1 A DMINISTRATIEVE GEGEVENS

Projectcode Onroerend Erfgoed: 2018F130 (OE Landschappelijk booronderzoek), 2018G27 (OE Verkennend booronderzoek) en 2018J376 (OE Proefsleuven)

ISSN-nummer 2406-3940

Erkend Archeoloog ABO nv

Erkenningsnummer OE/ERK/Archeoloog/2017/00167 Naam + adres projectgebied

- Straat + nr.: Watertorenstraat 39

- Postcode: 2250

- Fusiegemeente: Olen

- Land: België

Lambert72coördinaten (EPSG:31370) x-Min: 185.428,11 m – 207.572,43 m x-Max: 185.595,73 m – 207.583,31 m y-Min: 185.416,54 m – 207.673,37 m y-Max: 185.552,80 m – 207.716,58 m Kadaster

- Gemeente: Olen

- Afdeling: OLEN

- Sectie: B

- Percelen: 13029B0083/00A000

13029B0082/00D000

Onderzoekstermijn november 2018

Tabel 1:Administratieve gegevens van het terrein waarop deze nota van toepassing is

(9)

2 R E - ITERATIE ARCHEOLOGIENOTA 2018D185, ID 7255

Het onderstaande rapport kadert in de archeologische evaluatie van de bodemarchief ter hoogte van de Watertorenstraat 39 te Olen (prov.

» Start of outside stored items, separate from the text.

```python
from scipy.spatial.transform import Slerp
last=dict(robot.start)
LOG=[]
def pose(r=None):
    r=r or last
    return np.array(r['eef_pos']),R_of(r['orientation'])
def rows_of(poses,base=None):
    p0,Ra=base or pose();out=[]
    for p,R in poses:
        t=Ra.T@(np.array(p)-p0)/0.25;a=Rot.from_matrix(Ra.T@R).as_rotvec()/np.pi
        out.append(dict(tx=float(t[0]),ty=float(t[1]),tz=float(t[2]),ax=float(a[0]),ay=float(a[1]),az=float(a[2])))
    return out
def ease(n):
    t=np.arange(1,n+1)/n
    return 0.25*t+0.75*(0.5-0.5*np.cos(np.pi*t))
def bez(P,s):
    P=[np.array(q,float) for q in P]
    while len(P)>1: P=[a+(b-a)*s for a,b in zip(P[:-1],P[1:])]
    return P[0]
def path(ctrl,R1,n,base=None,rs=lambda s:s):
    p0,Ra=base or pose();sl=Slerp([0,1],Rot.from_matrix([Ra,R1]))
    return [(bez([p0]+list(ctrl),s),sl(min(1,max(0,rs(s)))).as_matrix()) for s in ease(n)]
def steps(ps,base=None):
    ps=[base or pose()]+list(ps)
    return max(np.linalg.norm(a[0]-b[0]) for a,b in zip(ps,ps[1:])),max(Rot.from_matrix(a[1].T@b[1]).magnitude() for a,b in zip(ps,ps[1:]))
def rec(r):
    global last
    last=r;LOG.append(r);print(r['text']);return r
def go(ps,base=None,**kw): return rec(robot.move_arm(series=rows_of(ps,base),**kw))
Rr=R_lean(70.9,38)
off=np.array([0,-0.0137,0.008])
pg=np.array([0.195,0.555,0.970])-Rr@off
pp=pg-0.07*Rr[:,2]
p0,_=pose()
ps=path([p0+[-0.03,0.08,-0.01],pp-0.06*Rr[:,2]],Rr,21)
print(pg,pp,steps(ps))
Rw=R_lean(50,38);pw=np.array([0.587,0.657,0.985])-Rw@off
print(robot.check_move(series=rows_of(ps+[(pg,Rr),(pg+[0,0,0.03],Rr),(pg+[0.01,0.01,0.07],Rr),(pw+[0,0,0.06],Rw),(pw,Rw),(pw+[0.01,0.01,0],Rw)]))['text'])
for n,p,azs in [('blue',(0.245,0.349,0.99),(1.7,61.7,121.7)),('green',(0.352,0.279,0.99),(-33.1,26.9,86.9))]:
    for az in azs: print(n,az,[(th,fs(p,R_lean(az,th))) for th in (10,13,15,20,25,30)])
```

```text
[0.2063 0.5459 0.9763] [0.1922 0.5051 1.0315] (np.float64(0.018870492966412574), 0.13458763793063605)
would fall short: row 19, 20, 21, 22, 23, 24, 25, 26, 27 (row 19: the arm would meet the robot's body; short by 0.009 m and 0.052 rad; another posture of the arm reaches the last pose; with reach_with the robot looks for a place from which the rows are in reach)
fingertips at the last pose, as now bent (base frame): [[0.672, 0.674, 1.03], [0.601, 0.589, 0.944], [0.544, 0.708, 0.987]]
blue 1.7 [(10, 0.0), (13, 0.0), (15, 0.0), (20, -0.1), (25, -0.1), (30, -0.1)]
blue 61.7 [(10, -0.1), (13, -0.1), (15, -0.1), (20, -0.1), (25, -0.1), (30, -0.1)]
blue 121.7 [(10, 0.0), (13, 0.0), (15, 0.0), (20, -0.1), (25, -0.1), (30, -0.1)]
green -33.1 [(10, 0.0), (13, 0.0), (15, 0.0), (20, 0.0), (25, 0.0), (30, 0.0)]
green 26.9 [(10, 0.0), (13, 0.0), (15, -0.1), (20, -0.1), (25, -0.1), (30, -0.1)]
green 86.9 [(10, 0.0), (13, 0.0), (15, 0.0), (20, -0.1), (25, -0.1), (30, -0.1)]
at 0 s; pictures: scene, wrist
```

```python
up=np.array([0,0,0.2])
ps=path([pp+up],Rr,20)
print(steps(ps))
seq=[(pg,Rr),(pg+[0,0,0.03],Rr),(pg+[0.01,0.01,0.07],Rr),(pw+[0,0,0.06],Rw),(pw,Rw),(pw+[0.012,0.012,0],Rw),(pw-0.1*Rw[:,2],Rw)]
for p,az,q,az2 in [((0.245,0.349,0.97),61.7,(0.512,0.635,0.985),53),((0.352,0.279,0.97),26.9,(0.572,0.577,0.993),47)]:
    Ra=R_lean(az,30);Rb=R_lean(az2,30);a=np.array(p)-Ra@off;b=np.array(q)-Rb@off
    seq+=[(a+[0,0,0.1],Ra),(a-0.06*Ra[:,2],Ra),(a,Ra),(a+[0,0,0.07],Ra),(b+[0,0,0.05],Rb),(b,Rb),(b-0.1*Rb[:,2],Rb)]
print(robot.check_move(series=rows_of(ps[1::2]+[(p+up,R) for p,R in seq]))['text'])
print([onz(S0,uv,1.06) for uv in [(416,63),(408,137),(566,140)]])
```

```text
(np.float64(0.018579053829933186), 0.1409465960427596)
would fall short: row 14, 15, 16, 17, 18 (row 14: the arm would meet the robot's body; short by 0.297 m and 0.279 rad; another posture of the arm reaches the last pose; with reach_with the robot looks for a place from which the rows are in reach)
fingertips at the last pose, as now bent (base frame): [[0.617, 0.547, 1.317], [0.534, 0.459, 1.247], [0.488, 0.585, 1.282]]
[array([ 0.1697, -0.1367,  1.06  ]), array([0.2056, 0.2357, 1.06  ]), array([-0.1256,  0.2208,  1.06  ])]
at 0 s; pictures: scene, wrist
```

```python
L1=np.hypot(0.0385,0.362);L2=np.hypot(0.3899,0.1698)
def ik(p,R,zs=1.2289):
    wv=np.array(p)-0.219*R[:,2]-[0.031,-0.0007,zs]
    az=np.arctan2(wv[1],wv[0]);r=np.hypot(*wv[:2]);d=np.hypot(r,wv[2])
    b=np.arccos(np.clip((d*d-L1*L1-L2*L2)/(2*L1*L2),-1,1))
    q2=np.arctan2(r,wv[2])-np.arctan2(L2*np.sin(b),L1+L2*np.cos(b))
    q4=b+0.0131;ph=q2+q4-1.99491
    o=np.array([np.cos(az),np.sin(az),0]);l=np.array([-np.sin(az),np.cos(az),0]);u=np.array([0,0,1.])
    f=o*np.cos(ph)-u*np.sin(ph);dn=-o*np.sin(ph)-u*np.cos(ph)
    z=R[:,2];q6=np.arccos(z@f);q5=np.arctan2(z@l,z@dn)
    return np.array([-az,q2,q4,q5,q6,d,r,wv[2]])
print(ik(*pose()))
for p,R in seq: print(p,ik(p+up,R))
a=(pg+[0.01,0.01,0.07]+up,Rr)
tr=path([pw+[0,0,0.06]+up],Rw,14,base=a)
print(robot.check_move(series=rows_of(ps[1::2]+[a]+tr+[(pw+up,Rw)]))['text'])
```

Antwerpen). Naar aanleiding van de bouw van een Proces Competentiecentrum met bijhorende gebouwen en infrastructuur werd een archeologienota opgesteld (ID: 7255; ABO nv, 2018). Uit deze archeologienota blijkt dat door de geplande werken het archeologisch bodemarchief bedreigd is en dat verder onderzoek nodig is in de vorm van een landschappelijk en verkennend archeologisch booronderzoek en een proefsleuvenonderzoek.

Hieronder worden kort de belangrijkste punten uit deze archeologienota vermeld.

Op percelen 13029B0083/00A000 en 13029B0082/00D000, die samen een oppervlakte hebben van ca. 18.424,61 m², wordt een Proces Competentiecentrum met bijhorende gebouwen en infrastructuur gebouwd. In tabel 2 staat een overzicht van waaruit deze gebouwen en infrastructuur bestaan, welke oppervlakte ze hebben en hoe diep de ingreep in de bodem zal zijn. Op figuur 1 staat een overzichtskaart van de werken met bijhorende graad van verstoring. De totale ingreep in de bodem komt neer op een oppervlakte van ca. 6.961,37 m² met een verstoring tot een maximale diepte van 2,00 m onder het maaiveld. In de toekomst zijn er plannen om ook die zones te bebouwen waar nu nog niets gepland staat. Deze zones zullen tijdens de werken hoe dan ook als werkzone gebruikt worden, waardoor compactie kan optreden. Daarom worden de voorlopig onbebouwde zones van de eerder genoemde percelen ook onderzocht.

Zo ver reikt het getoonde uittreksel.